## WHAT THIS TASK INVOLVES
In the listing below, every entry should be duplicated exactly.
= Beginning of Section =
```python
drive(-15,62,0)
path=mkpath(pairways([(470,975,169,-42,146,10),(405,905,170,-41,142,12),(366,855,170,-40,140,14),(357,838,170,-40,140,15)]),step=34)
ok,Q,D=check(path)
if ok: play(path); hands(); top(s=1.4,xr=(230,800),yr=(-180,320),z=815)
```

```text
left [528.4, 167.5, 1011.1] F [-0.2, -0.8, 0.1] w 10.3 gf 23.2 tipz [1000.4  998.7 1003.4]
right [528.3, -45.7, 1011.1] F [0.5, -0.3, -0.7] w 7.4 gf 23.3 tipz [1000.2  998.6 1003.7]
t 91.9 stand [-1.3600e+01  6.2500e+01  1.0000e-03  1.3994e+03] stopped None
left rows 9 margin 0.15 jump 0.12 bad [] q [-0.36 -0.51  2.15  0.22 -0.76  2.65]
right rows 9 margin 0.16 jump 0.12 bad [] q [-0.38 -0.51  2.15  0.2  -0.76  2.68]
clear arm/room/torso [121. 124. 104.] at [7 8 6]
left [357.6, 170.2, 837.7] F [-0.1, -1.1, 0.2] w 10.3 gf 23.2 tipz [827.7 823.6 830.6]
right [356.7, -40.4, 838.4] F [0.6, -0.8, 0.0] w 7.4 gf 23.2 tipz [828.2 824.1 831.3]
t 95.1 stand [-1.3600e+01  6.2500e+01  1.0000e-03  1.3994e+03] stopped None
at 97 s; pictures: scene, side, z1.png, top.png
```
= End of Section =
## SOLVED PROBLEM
```python
drive(-15,62,0)
path=mkpath(pairways([(470,975,169,-42,146,10),(405,905,170,-41,142,12),(366,855,170,-40,140,14),(357,838,170,-40,140,15)]),step=34)
ok,Q,D=check(path)
if ok: play(path); hands(); top(s=1.4,xr=(230,800),yr=(-180,320),z=815)
```

```text
left [528.4, 167.5, 1011.1] F [-0.2, -0.8, 0.1] w 10.3 gf 23.2 tipz [1000.4  998.7 1003.4]
right [528.3, -45.7, 1011.1] F [0.5, -0.3, -0.7] w 7.4 gf 23.3 tipz [1000.2  998.6 1003.7]
t 91.9 stand [-1.3600e+01  6.2500e+01  1.0000e-03  1.3994e+03] stopped None
left rows 9 margin 0.15 jump 0.12 bad [] q [-0.36 -0.51  2.15  0.22 -0.76  2.65]
right rows 9 margin 0.16 jump 0.12 bad [] q [-0.38 -0.51  2.15  0.2  -0.76  2.68]
clear arm/room/torso [121. 124. 104.] at [7 8 6]
left [357.6, 170.2, 837.7] F [-0.1, -1.1, 0.2] w 10.3 gf 23.2 tipz [827.7 823.6 830.6]
right [356.7, -40.4, 838.4] F [0.6, -0.8, 0.0] w 7.4 gf 23.2 tipz [828.2 824.1 831.3]
t 95.1 stand [-1.3600e+01  6.2500e+01  1.0000e-03  1.3994e+03] stopped None
at 97 s; pictures: scene, side, z1.png, top.png
```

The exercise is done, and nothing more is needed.